Le monde selon Salah Stétié

Amoureux de la langue française et fier de son arabité, tel apparaît l’écrivain libanais dans ce livre d’entretiens où il retrace son parcours.

Publié le 3 novembre 2004 Lecture : 6 minutes.

Ce n’est pas la première fois que le poète libanais Salah Stétié se prête au jeu des questions-réponses (voir J.A.I n° 2283). Mais son dernier livre, Fils de la parole, est le plus complet, dans le sens où il retrace son parcours personnel, puise tout autant dans son expérience diplomatique que littéraire et pose un regard lucide, presque serein, sur le monde. Ce parcours – que son ami Louis Massignon aurait appelé une « courbe de vie » -, Stétié va l’évoquer par touches et inflexions, à travers anecdotes et souvenirs, au gré des questions de Gwendoline Jarczyk, professeur de philosophie, dont le ton complice, parfois complaisant, ne se départit jamais d’une exigence de sincérité.

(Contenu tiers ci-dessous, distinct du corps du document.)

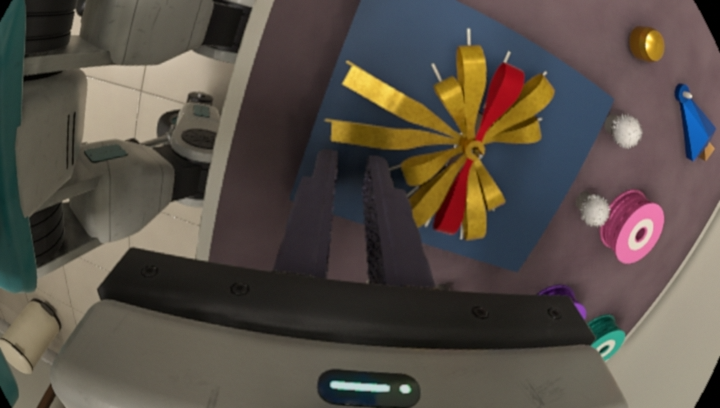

Entre le départ du jeune Salah du Liban dans les années 1950 et sa retraite actuelle dans une bourgade française se profile l’itinéraire du futur poète, né à Beyrouth en 1929 dans une famille musulmane, amoureux de la langue française qu’il enseigne bientôt à l’université, avant d’embrasser le journalisme et de diriger la prestigieuse revue L’Orient littéraire.
Le grand rêveur qu’est Stétié sait toutefois qu’il ne se contentera pas d’un seul pays ni d’une carrière banale. Attablé dans les petits cafés beyrouthins au milieu des fumeurs de narguilé et des joueurs de trictrac, il regarde la Méditerranée et sent naître son rêve de l’ailleurs, son envie de partir vers cette Europe dont le nom n’est autre que celui d’une princesse phénicienne, fille du roi Agénor de Tyr.

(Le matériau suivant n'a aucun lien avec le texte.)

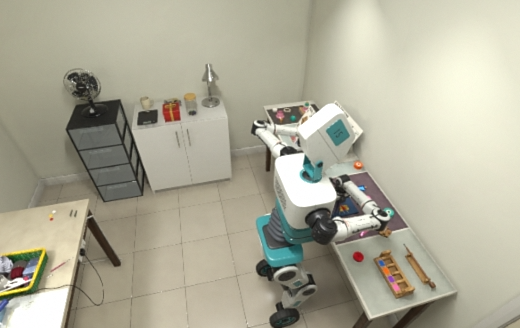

Le rêve se réalise lorsqu’il est nommé conseiller culturel en France, puis délégué permanent du Liban à l’Unesco, avant de représenter son pays au Maroc puis aux Pays-Bas. Il entend mener sa carrière diplomatique en même temps que l’écriture. Hélas ! La guerre du Liban qui commence en 1974 ruine ses projets littéraires. Il la vivra « comme une défaite personnelle » et devra attendre le rétablissement de la paix dans son pays pour sortir ses écrits du tiroir. Dix ans de silence donc, avant que fuse une oeuvre riche qui compte pas moins de soixante ouvrages aujourd’hui.

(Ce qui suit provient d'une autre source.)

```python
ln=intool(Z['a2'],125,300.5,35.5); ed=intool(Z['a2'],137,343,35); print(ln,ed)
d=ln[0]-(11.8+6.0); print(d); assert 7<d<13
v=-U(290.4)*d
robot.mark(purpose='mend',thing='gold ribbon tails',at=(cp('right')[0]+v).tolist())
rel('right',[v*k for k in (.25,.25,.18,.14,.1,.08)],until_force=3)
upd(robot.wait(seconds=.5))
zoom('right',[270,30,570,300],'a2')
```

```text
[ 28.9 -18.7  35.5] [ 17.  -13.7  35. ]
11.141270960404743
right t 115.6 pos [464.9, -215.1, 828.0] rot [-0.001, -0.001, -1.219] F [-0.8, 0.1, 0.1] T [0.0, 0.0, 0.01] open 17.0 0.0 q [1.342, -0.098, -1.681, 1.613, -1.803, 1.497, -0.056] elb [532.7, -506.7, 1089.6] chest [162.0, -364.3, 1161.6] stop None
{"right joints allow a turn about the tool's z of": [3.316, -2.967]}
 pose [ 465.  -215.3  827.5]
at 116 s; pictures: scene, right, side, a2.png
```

En résumé : deux pays, plusieurs vocations, une double culture qui vont faire de ce « passeur », qui ne cesse de traverser les langues, les frontières, les métiers et les genres, un témoin privilégié de son temps. C’est ainsi qu’outre les repères biographiques, Fils de la parole aborde les conflits politiques de notre époque, pose la question du passé en héritage et revient, tel un ressac, aux relations tumultueuses entre les deux rives de la Méditerranée. De la Rome antique à l’Andalousie, des Croisades au conflit israélo-arabe qui détermine « l’hostilité grandissante vis-à-vis des États-Unis, voire des valeurs de l’Occident », tout est évoqué.
Ne se dérobant pas à l’autocritique, Stétié s’attaque aux « maladies » du monde arabo-musulman : « Dès le moment où l’Occident est devenu une puissance, l’islam a commencé à se refermer et à se réfugier en lui-même. Il l’a fait dans un mouvement d’autoprotection, mais aussi par une réaction qui va devenir de plus en plus radicale, donc de plus en plus dangereuse puisqu’elle conduira au fondamentalisme et à l’intégrisme dont l’équation de base est simple, sinon simpliste : ils sont la puissance matérielle, mais nous avons l’autre puissance, celle qui émane de Dieu. » Parce qu’on a méprisé les Arabes, leur mémoire est devenue « la citadelle de l’identité ».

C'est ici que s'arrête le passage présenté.